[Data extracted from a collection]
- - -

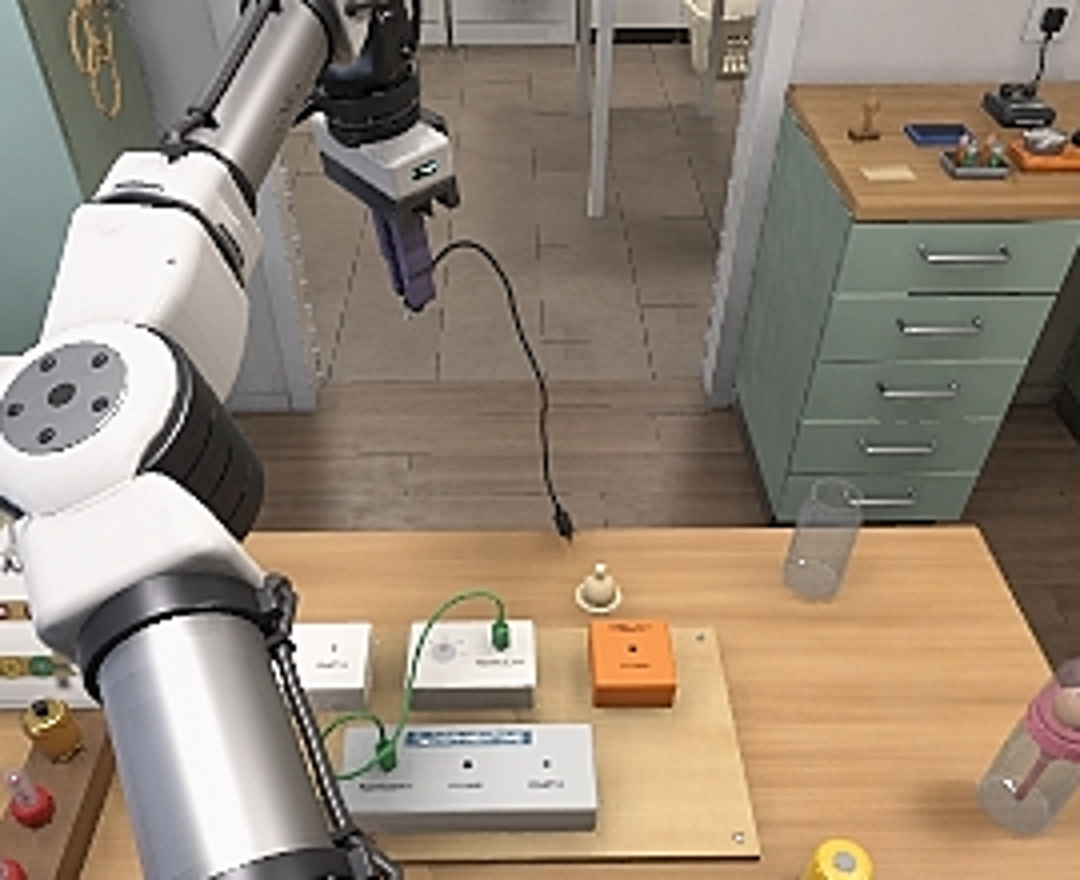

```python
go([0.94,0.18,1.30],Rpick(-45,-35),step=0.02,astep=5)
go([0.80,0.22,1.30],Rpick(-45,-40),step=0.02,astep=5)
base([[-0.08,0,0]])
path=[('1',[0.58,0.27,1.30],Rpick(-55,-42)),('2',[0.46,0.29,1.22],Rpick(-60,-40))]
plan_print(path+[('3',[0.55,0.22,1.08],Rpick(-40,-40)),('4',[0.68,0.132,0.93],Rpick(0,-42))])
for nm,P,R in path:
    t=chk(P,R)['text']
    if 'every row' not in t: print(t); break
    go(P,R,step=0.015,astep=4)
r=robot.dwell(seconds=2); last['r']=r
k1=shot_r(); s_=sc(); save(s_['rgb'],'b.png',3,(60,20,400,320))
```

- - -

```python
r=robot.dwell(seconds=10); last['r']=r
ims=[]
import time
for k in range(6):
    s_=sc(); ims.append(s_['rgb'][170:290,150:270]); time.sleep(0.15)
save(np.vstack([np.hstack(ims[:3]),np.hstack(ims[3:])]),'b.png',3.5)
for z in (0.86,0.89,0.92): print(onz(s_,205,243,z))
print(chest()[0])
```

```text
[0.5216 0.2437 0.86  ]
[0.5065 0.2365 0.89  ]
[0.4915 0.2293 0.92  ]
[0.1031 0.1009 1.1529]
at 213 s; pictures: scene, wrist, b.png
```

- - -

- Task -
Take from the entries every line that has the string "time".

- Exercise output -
import time
    s_=sc(); ims.append(s_['rgb'][170:290,150:270]); time.sleep(0.15)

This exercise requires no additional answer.